Nos últimos dias vivenciamos um clima de apreensão
trazida – ao menos assim se pensa – pela proliferação do vírus influenza HIN1. É curioso notar as
reações das pessoas nestes momentos mais críticos, pois então se afloram com
toda clareza as suas convicções mais íntimas, que sustentam, ou sufocam, as
suas vidas. Uns vivem um verdadeiro pânico, outros se empenham de forma voraz
em atribuir a culpa a alguém, e outros, talvez os mais medrosos, fingem uma
“corajosa” indiferença. Essas reações são naturais, afinal a ninguém apraz a
idéia de ficar doente. Porém, temos de meditar um pouco sobre elas, para então
tirarmos propósitos que nos façam amadurecer.
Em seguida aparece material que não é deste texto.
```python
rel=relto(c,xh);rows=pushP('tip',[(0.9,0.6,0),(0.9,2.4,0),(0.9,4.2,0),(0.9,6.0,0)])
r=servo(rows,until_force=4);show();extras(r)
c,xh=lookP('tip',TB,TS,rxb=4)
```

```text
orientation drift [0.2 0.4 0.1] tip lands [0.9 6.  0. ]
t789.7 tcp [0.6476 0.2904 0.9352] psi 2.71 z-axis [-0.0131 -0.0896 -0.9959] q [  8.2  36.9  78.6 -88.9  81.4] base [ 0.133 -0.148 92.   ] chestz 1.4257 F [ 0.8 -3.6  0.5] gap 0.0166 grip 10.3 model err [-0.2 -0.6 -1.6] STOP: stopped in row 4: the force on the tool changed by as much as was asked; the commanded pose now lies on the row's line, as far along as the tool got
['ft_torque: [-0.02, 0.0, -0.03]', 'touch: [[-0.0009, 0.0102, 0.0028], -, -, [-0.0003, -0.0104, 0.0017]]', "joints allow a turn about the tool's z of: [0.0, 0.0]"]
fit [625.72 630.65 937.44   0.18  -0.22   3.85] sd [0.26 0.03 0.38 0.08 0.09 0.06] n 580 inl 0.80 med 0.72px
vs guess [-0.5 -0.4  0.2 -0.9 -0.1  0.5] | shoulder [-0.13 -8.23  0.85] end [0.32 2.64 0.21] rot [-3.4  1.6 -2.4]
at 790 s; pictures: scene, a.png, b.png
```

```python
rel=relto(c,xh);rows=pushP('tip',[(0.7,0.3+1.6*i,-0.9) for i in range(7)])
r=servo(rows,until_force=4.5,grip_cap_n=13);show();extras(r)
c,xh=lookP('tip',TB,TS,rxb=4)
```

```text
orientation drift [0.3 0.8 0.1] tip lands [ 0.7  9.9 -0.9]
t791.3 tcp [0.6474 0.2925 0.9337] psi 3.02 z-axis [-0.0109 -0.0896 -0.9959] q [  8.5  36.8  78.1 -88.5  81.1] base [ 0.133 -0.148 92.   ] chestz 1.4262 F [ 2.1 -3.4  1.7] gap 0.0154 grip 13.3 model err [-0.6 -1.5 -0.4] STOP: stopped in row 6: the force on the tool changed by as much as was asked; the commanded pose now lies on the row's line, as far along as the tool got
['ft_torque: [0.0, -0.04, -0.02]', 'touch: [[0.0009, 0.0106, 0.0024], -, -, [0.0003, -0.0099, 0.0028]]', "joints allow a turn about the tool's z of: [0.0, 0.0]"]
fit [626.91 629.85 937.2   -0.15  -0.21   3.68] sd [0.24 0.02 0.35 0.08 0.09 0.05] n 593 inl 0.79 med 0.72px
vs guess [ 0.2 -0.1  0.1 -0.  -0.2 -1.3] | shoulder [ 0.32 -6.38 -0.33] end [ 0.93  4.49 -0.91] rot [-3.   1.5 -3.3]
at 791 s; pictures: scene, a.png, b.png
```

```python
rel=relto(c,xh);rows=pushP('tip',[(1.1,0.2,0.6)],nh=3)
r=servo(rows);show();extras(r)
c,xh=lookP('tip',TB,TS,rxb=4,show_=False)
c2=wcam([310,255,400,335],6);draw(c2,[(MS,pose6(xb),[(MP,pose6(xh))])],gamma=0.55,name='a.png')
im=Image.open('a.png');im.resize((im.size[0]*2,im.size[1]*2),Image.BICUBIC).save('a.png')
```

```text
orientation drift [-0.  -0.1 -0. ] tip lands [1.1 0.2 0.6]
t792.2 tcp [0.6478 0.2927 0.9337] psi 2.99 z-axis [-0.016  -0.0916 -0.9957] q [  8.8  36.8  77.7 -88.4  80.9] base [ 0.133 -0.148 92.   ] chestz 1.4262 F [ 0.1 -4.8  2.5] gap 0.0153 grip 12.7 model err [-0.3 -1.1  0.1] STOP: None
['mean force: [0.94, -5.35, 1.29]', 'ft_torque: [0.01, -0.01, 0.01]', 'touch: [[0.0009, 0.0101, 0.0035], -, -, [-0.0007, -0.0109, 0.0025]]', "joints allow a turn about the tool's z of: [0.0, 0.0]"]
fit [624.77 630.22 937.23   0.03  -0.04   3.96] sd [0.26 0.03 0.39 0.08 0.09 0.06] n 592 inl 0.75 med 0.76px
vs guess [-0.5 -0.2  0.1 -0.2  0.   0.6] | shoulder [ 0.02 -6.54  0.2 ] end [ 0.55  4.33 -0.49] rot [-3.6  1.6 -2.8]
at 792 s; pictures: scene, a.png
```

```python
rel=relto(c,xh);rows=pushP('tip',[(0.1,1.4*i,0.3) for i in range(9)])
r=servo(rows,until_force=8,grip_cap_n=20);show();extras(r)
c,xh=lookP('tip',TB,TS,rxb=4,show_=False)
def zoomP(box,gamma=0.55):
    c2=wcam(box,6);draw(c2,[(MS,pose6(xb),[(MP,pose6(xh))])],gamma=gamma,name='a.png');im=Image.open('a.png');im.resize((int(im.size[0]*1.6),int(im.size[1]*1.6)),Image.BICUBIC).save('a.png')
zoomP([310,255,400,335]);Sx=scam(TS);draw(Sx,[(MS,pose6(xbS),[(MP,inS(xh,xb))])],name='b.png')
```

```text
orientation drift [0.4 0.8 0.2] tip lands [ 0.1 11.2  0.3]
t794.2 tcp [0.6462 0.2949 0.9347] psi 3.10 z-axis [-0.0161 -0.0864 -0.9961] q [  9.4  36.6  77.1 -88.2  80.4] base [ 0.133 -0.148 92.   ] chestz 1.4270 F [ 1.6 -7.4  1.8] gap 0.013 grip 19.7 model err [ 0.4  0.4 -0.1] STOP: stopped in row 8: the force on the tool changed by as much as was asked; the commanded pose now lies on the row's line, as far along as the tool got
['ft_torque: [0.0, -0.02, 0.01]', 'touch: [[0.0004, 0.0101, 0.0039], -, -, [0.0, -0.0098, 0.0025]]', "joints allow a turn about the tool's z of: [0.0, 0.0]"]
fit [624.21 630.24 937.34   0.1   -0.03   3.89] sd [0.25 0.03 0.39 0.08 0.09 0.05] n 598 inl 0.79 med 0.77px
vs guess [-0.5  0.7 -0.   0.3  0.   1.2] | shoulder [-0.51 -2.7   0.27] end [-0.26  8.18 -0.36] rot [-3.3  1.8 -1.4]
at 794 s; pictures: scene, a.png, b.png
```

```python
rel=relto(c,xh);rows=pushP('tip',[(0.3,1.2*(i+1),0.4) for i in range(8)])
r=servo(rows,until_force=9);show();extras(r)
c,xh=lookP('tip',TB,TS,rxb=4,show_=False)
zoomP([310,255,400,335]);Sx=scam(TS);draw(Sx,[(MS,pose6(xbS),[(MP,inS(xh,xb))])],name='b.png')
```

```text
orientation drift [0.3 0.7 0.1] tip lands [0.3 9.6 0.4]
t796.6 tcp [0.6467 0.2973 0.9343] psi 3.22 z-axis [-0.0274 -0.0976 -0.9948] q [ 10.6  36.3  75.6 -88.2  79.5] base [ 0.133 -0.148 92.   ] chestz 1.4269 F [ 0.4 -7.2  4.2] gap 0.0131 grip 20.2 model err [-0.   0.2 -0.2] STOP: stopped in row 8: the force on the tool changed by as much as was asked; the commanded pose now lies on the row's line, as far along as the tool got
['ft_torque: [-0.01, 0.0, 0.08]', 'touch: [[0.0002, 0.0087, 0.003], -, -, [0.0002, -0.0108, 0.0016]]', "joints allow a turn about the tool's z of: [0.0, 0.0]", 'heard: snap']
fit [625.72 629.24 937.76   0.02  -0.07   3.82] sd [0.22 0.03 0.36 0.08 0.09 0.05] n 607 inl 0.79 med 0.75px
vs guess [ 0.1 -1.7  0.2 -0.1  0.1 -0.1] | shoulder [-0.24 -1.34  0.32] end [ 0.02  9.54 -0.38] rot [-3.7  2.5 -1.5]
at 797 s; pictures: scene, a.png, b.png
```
Há pessoas que dormem de máscara, isolam-se em casa
quando as autoridades sanitárias ainda não as aconselham. Devoram elas notícias
no jornal e na internet sobre o
assunto. Essas parecem distorcer as sábias palavras de Riobaldo, pronunciadas
na célebre frase de João Guimarães Rosa, em Grande Sertão :
Veredas: “Viver é muito perigoso”.
De fato, para morrer, basta estar vivo. E por mais
que a medicina avance na cura das doenças, a dor e o sofrimento sempre
acompanharão nossa passagem por esta vida. Essa consideração não pode servir
jamais para estimular a imprudência e a irresponsabilidade. As autoridades
competentes devem se empenhar de maneira eficaz por conter o avanço de
epidemias e zelar pela saúde pública. Também a todos cabe tomar as precauções
necessárias para evitar os riscos. E isso não apenas para não contrair o vírus
da gripe, mas também para dirigir veículos de forma responsável, para procurar
prontamente um médico quando se está doente e para adotar as medidas de
segurança no trabalho, por exemplo.
Mas, por mais prudentes e responsáveis que sejamos,
nunca conseguiremos abolir de nossas vidas os infortúnios. E então é o Riobaldo
quem nos ensina novamente: “Porque aprender a viver é que é o viver mesmo...
Travessia perigosa, mas é a da vida. Sertão que se alteia e abaixa... O mais
difícil não é um ser bom e proceder honesto, dificultoso mesmo, é um saber
definido o que quer, e ter o poder de ir até o rabo da palavra”. Em outras
palavras, mas sem pretender atribuir essa conclusão ao autor da obra citada, a
doença somente não nos afligirá em demasia se soubermos dar um sentido profundo
e verdadeiro a nossas vidas.
Mas há também os que de uma forma voraz, e não raras
vezes injusta, têm um afã de por a culpa em alguém. Essa atitude
é muitíssimo antiga. São inúmeros os casos na história de pessoas que foram
tidas por culpadas por doenças e epidemias por atos de bruxaria ou outras
coisas semelhantes e que hoje, com o avanço da ciência, sabemos que não passou
de uma grande tolice. Contudo, em nossos tempos reacende-se a mesma tendência,
talvez mais rebuscada. Com efeito, há quem atribua a proliferação do vírus à
omissão do Governo de organismos internacionais etc. De fato, pode ser que uma
atuação mais pronta e incisiva pudesse ter diminuído os danos. Apesar disso, a
ira, o olhar rancoroso daquele que vive em busca de achar culpados pelas
próprias desventuras é uma postura que amarga a vida, tirando dela o seu
sentido e sabor.
E há, por fim, aqueles que acham que tudo é bobagem,
que são exageros da mídia, que está tudo bem etc. Não está tudo bem. Há pessoas
sofrendo e morrendo e isso não pode nos manter numa egoísta indiferença.
É verdade que outros vírus e outras causas matam
muito mais que esse mal que agora nos ameaça. Não tenho dados estatísticos, mas
ouso afirmar que os riscos de perder a vida num acidente automobilístico é
maior do que contraindo essa doença.
Seja como for, há um mundo belo que nos convida e uma
caminhada alegre de doação aos demais. E nessa aventura, não tomarão parte,
porque não querem, nem os medrosos que se mantêm acanhados num cantinho escuro,
nem os egoístas que pensam que podem seguir totalmente alheios ao sofrimento do
irmão que segue chorando bem ao seu lado.